10 Summer Blockbuster Movies That Should Never Have Happened
3. The Da Vinci Code
Dan Brown’s potboiler sold 80 million copies and this hacked out adaptation made $758 million worldwide, so if you’re one of the three people who doesn’t know the story, it involves a treasure hunt where the prize is Audrey Tautou, the last living descendant of Jesus Christ. This secret is of such Earth shattering importance that in order to stop Tom Hanks from discovering it, a shadowy organization hires a monk-turned-hitman who looks like an albino Barney Rubble.
For all the chases, intrigue and supposedly blasphemous revelations there’s very little that’ll stick in your mind. The movie has no use for decent staging or cinematography, and there’s a noticeable lack of chemistry between the leads, but if you remember the film for anything, it’ll be how clunky it all is.
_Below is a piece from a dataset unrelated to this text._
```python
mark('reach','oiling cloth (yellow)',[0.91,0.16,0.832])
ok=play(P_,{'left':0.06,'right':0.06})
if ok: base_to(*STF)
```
Ian McKellan spins a long story involving The Priory (not, it must be said, the London rehab clinic), Constantine, Jesus and Da Vinci’s The Last Supper, which by the way shows Mary Magdalene sitting next to Christ, thus proving beyond doubt that they were man and wife. This is interrupted when Barney Rubble appears, but even though his targets are Forrest Gump, Gandalf and Amelie, they still overpower him, at which point Hanks says they need to leave. “Well,” McKellan says, “actually, I do have a plane.”